The Viking age, 8-11th centuries AD, was characterized by expansion and emigration. Many Norwegians left the country to live in Iceland, the Faroe Islands, Greenland and parts of Britain and Ireland. The modern-day Irish cities of Limerick, Dublin, and Waterford were founded by Norwegian settlers. Norse traditions were slowly replaced by Christianity in the 10th and 11th centuries. This is largely attributed to the missionary kings Olav Tryggvasson and St. Olav. Haakon the Good was Norway's first Christian king, in the mid tenth century, though his attempt to introduce the religion was rejected.
In 1319, Sweden and Norway were united under King Magnus Eriksson. In 1349, the Black Death killed between 50% and 60% of the population, resulting in a period of decline, both socially and economically. Ostensibly, royal politics at the time resulted in several personal unions between the Nordic countries, eventually bringing the thrones of Norway, Denmark, and Sweden under the control of Queen Margrethe I of Denmark when the country entered into the Kalmar Union. Although Sweden broke out of the union in 1521, Norway remained until 1814, a total of 436 years. During the national romanticism of the 19th century, this period was by some referred to as the ‘400-Year Night’, since all of the kingdom's royal, intellectual, and administrative power was centred in Copenhagen, Denmark. With the introduction of Protestantism in 1536, the archbishopric in Trondheim was dissolved, and the church's incomes were distributed to the court in Copenhagen in Denmark instead. Norway lost the steady stream of pilgrims to the relics of St. Olav at the Nidaros shrine, and with them, much of the contact with cultural and economic life in the rest of Europe. Additionally, Norway saw its land area decrease in the 17th century with the loss of the provinces Båhuslen, Jemtland, and Herjedalen to Sweden, as a result of wars between Denmark–Norway and Sweden.
Union with Sweden (19th century)
After Denmark–Norway was attacked by Great Britain, it entered into an alliance with Napoleon, with the war leading to dire conditions and mass starvation in 1812. As the Danish kingdom found itself on the losing side in 1814 it was forced to cede Norway to the kingdom of Sweden, while the old Norwegian provinces of Iceland, Greenland and the Faroe Islands remained with the Danish crown.

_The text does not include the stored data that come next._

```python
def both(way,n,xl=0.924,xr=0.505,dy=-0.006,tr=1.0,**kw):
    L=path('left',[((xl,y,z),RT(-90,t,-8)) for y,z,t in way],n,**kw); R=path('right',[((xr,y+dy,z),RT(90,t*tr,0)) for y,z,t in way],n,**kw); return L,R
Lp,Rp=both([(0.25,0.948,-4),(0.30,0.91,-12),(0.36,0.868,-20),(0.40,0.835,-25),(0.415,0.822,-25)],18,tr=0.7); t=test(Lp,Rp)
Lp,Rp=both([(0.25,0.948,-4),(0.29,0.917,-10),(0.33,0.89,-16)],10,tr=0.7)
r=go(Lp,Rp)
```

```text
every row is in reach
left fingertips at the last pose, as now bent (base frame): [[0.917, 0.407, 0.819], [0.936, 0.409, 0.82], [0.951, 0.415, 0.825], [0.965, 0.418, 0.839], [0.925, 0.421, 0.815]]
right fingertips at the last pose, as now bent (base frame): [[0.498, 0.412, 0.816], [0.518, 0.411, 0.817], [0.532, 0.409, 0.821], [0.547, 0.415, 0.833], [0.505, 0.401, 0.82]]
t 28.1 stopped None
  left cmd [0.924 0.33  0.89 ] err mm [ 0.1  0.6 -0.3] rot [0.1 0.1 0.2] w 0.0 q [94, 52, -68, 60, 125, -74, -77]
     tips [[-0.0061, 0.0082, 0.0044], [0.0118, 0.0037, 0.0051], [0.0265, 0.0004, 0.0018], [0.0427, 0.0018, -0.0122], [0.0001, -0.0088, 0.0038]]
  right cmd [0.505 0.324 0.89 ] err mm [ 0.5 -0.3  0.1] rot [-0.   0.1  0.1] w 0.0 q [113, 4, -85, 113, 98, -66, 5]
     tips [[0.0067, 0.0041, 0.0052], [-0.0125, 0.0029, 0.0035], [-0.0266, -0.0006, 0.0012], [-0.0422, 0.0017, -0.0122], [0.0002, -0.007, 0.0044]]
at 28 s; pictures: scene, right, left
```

Norway took this opportunity to declare independence, adopted a constitution based on American and French models, and elected the Danish crown prince Christian Fredrik as king on 17 May 1814. This caused the Norwegian-Swedish War to break out between Sweden and Norway but as Sweden's military was not strong enough to defeat the Norwegian forces outright and Norway's treasury was not large enough to support a protracted war, and as British and Russian navies blockaded the Norwegian coast, Norway agreed to enter a personal union with Sweden. Under this arrangement, Norway kept its liberal constitution and independent institutions, except for the foreign service.
This period also saw the rise of the Norwegian romantic nationalism, as Norwegians sought to define and express a distinct national character. The movement covered all branches of culture, including literature (Henrik Wergeland, Bjørnstjerne Bjørnson, Peter Christen Asbjørnsen, Jørgen Moe, Henrik Ibsen), painting (Hans Gude, Edvard Munch, Adolph Tidemand), music (Edvard Grieg), and even language policy, where attempts to define a native written language for Norway led to today's two official written forms for Norwegian: Bokmål and Nynorsk.

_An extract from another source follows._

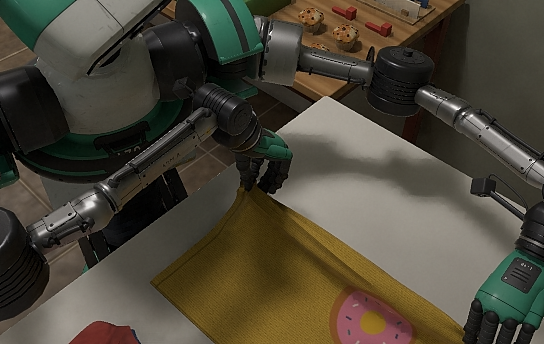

During World War I, Norway was a neutral country. In reality, however, Norway had been pressured by Great Britain to hand over increasingly large parts of its massive merchant fleet to Britain at low rates, as well as to join the trade blockade against Germany. Norway also claimed neutrality during World War II, but was invaded by German forces on 9 April 1940. Norway was unprepared for the German surprise attack, so military resistance only lasted for two months. The armed forces in the north launched an offensive against the German forces in the Battles of Narvik, until they were forced to surrender on June 10 after losing allied help following the fall of France. King Haakon and the Norwegian government continued the fight from exile in Rotherhithe, London. On the day of the invasion, the collaborative leader of the small National-Socialist party Nasjonal Samling - Vidkun Quisling - tried to seize power, but was forced by the German occupiers to step aside. Real power was wielded by the leader of the German occupation authority, Reichskommissar Josef Terboven. Quisling, as minister president, later formed a collaborationist government under German control. During the five years of Nazi occupation, Norwegians built a resistance movement which fought the German occupation forces with both armed resistance and civil disobedience. More important to the Allied war effort, however, was the role of the Norwegian merchant navy. At the time of the invasion, Norway had the fourth largest merchant marine in the world. It was led by the Norwegian shipping company Nortraship under the Allies throughout the war and took part in every war operation from the evacuation of Dunkirk to the Normandy landings.
Post war history
The war time alliance with Britain and the US was continued in the post war years. Although pursuing the goal of a socialist economy, the Labour Party distanced itself from the communists (especially after Soviet seizure of power in Czechoslovakia in 1948), and strengthened its foreign policy and defence policy ties with the US. Norway received Marshall aid from 1947, joined the OEEC one year later and NATO in 1949.
Around 1975, both the proportion and absolute number of workers in industry peaked. Since then labour intensive industries and services like factory mass production and shipping have largely been off sourced. In 1969 Philips Petroleum discovered petroleum resources at the Ekofisk field. In 1973 the government founded the State oil company, Statoil. Oil production didn't become a net income before the early 1980s due to the heavy investments in the petroleum industry required.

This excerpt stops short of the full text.